The reason you can do this easily in the buggy editor is because you know the HTML you're loading is dynamic: your Python is always processing the template before it sends it back. So if you edit templates/base.html and change the URL of the CSS style sheet from this:

<link href="static/app.css" ...>

...to this:

<link href="static/app.css?{{ range(1, 9999) | random }}" ...>

...you'll be adding a ? and a random number (between 1 and 9999) to the name of the resource your browser will ask for every time a new HTML page is loaded. So instead of requesting /static/app.css, your browser will ask for /static/app.css?4365 or something. It so happens that your Python will ignore everything after the ? in the URL for static content... but the browser doesn't know that.

This is working on the server-side because if you look at all your templates you'll see:

{% extends "base.html" %}

...in there. That's how all the pages are getting the same <html> and CSS: they're really templates-in-tempates.

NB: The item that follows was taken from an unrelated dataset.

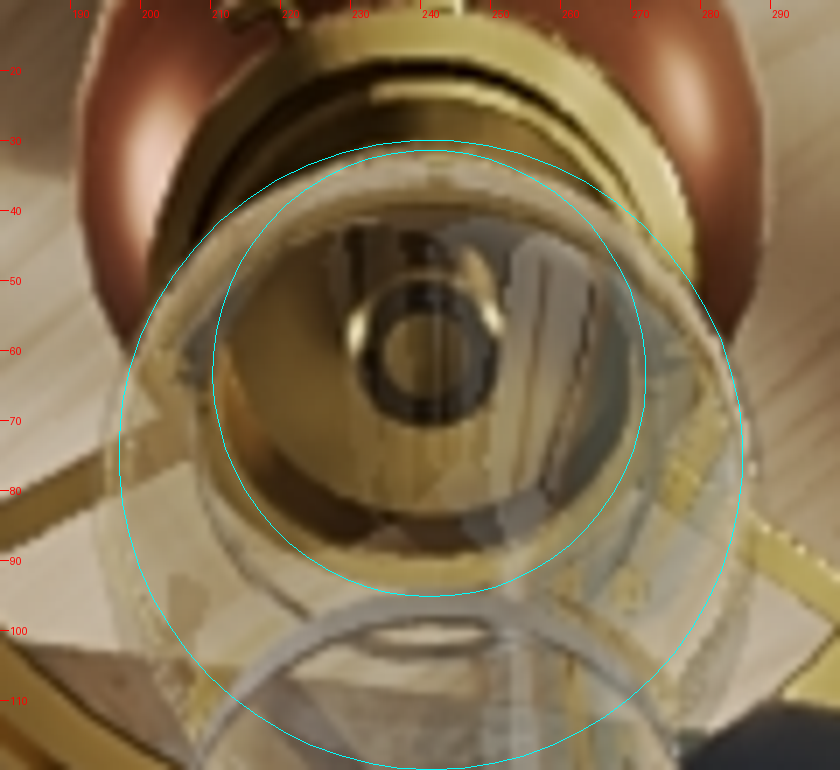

Cache-busting in the real world

This "cache busting" technique is actually very common in production sites, but not on every request like you're doing it. (That would defeat the whole point of caching). Instead, it's common for the cache-buster number to change every time new or updated static content is deployed on production. So you might change your CSS file twenty times on your development site while you are fiddling with the colour. But once you have decided, you publish that new CSS on the production site. At that moment, you change the cache-buster up there just once. That bypasses all the caches of all the browsers out there in the world that had already cached the old one, and instead they load (and cache) the new one.

Here's the stylesheet URL from the college's website:

<link href="/bundles/main-css?v=shCmkLK_cbodQXvV1YDOortkWaTOHK_uh659zf9ZeJI1"
  rel="stylesheet">

See the cache-buster there? That number/hash will be the same until the next time a developer or designer modifies the stylesheet, and then it will change. On the college site, do View page source and see if you can find that CSS link (it will be somewhere in the <head> element near the top). Can you see if the cache-buster has changed since this tech note was published?

Why is this different from what you're doing by adding random to base.html? Because you're using a new cache-buster number for every request, which means it's forcing a new request even when file has not changed. The real-world use of this technique is for every new deployment, which only happens each time the file is changed.

...or look at the header of this page (view source now!). Can you see the cache-buster? The tech notes you're reading are 100% static.




More information for looking deeper:

  • The negotiation over caching happens in the request and response headers.

  • You can see the browser telling the webserver if it already has a resource when it makes a request by opening the dev/inspector tools in your browser and looking in the "network" section. See if you can find the Request's headers: specifically it's the If-Modified-Since header. The server can either send back 200 Success (together with the content requested) or else 304 Not Modified (so reuse the one you've got).

  • The description above uses "time-to-live" but actually it's not really called that: see cache control for the real details (basically it's a more complex variation of max-age and expires and other directives too).

  • See Flask's documentation on programmatically getting the time-to-live setting: get_send_file_max_age.

  • Caching on the web is more complicated than this because the cache in your browser is just one of the places this is happening: that's a forward cache. To stop busy sites being overwhelmed by requests, there are reverse caches and CDNs too. Luckily for the buggy editor project, there are no reverse caches between your browser and localhost, so the browser cache is probably the only one you'll have to worry about.